Very interesting to watch, though I don't really have a great idea of what's going on most of the time. Performance seems to be fairly poor despite my system being pretty beefy (Ryzen 9 7950x3d). I see the performance monitor and notice that the render loop seems to fairly regularly exceed the latency for 60fps, despite this being a 'simple' task by modern standards. I'd give more helpful feedback as to why, but the minified code makes it hard to say.
Do you plan on monetizing this somehow? If not, open sourcing some, if not all, would be pretty cool, even if it weren't necessarily licensed in a way that others could 'take' it, if that's your concern. Nonetheless, a very cool project.
The ShowHN a few days ago, https://news.ycombinator.com/item?id=46613549
Neat simulation, but something seems up with the traits. I have ended up with two lineages with ridiculously high "Predate" scores - one with over 10^22 "percent".
Also, it's currently running at 1 tick per second...
This is awesome. How do you integrate morphology into the simulation? Does morphology effect movement (via area friction or mass impact on momentum) or metabolism (via area/volume ratio)?
I'm not sure if it's a local issue or intended, but the dots change color when crossing different niches(?), like their color is filtered through the background pane. I would imagine the color of the dots represent specific species and shouldn't change color across environments.
love the UI. i made something along a similar concept recently: https://blinkys.entropicsystems.net/
@maybe-tomorrow out of curiosity, is my guess that this is made with help from codex correct? (I'm trying to keep up my sense for the different default aesthetics of the different models, but this one I'm not sure about)
Spent a few minutes just watching worlds unfold. There's something meditative about it.
Curious about the performance issues Meegul mentioned. These simulations can be surprisingly compute-intensive once you add physics interactions between many entities. Would love to see the code if you ever open-source it.
Nice work.
Maybe off topic but this site feels very vibe coded to me. Doesn't mean it's necessarily slop, it seems interesting. But I guess it's just too much effort on the UI and other things like that which someone with a limited budget wouldn't spend time on (but an AI can) vs the core thing. Just an observation (and apologies if I'm wrong).
Its not working for me, there is an SSL error. `SSL_ERROR_RX_RECORD_TOO_LONG`
Looks very cool, so congrats, but I'm not that interested without a description of the genomes, etc.
It's cool. Curious what libraries you're building on, from a web front-end perspective, to make the UI and charts etc?
The website does not make it clear what is it about, is this a Conway's game of life implementation?
Really like what you are going for.
I'd like more hover help to explain features, so i can read them while it runs. Next to 'Cognition' there is some help. I'd like that on all parameters.

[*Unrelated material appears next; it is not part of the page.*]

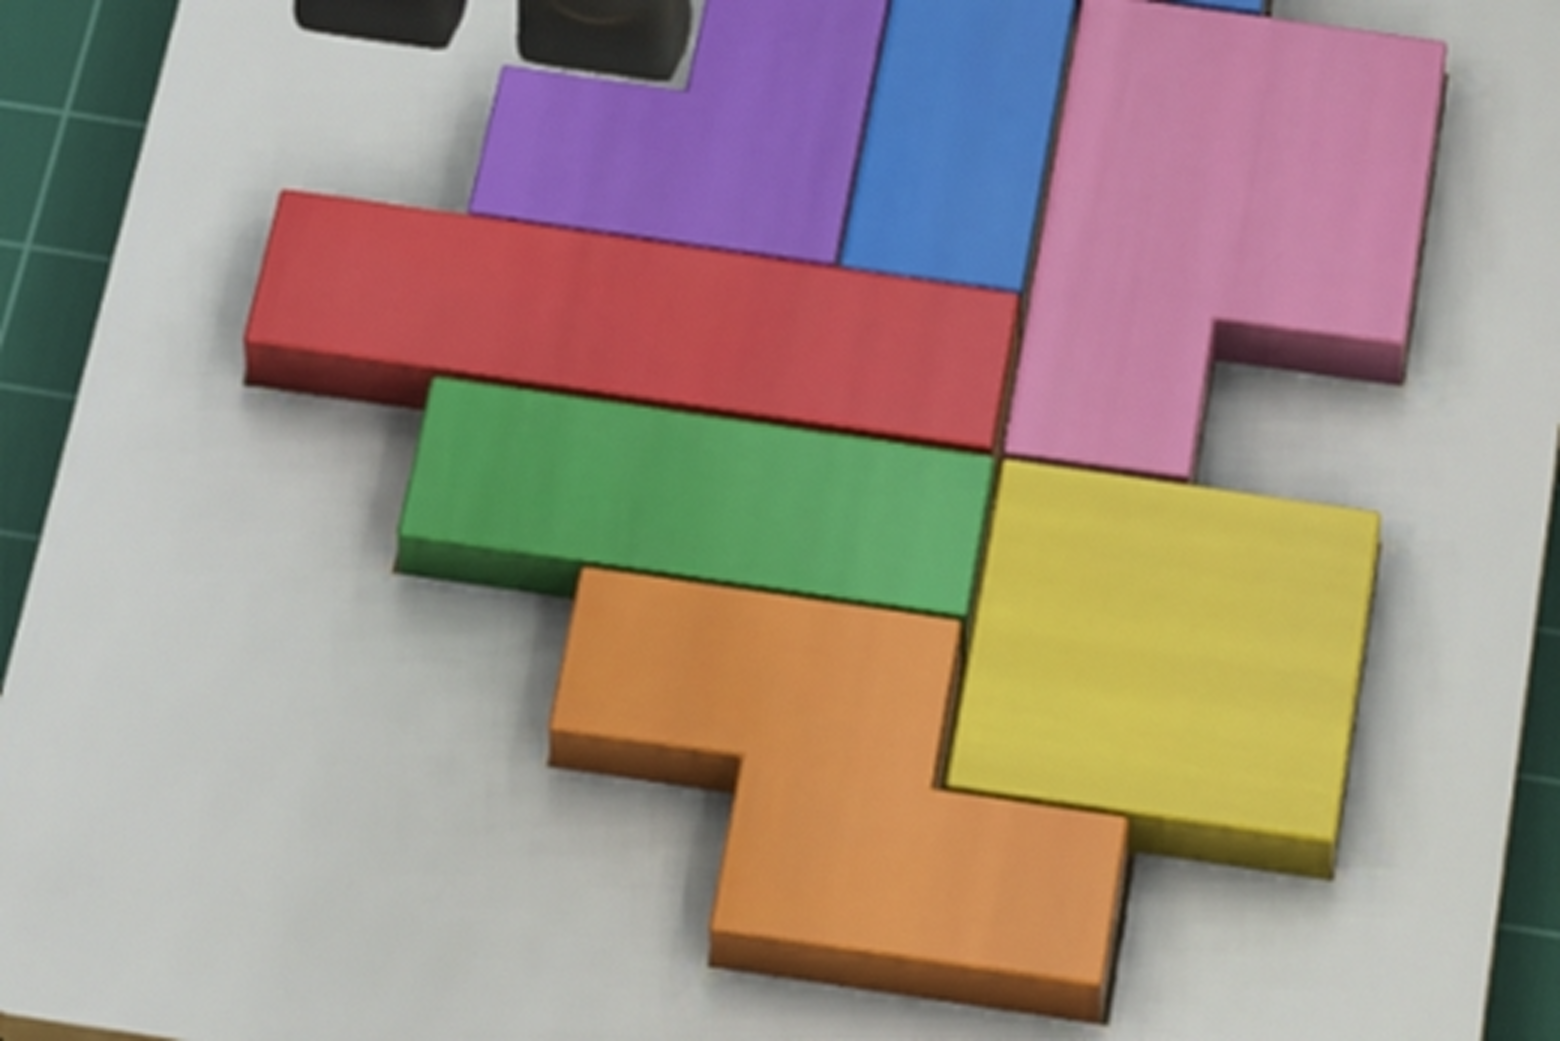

And, would like to see results from multiple long term runs. Does it settle out in particular configurations over time?
And, need little more short description of what is going on, since it seems to cycle around different stability points and not really one life form take off.
I notice it mentions microbrains, in case people are interested, a similar fruitflies evolving brains is this one: (Desktop only).
https://claude.ai/public/artifacts/8f39482c-b2c7-4bd6-8d47-4...
click the maze and you can watch flies genetically evolve brains to beat the level. Genetic algorithms beat every version of backprop and transformer architecture that I tried. Pause it and click one of the flies for a stunning visualization of its whole brain.
A couple sprites might help better understand what is going on, and feel better emotional connection to these lives.
If you’re interested in what’s happening under the hood (and what isn’t), I’ve documented the concepts and abstractions here:
https://soupof.life/concepts
It’s a living doc, but should answer quite some questions.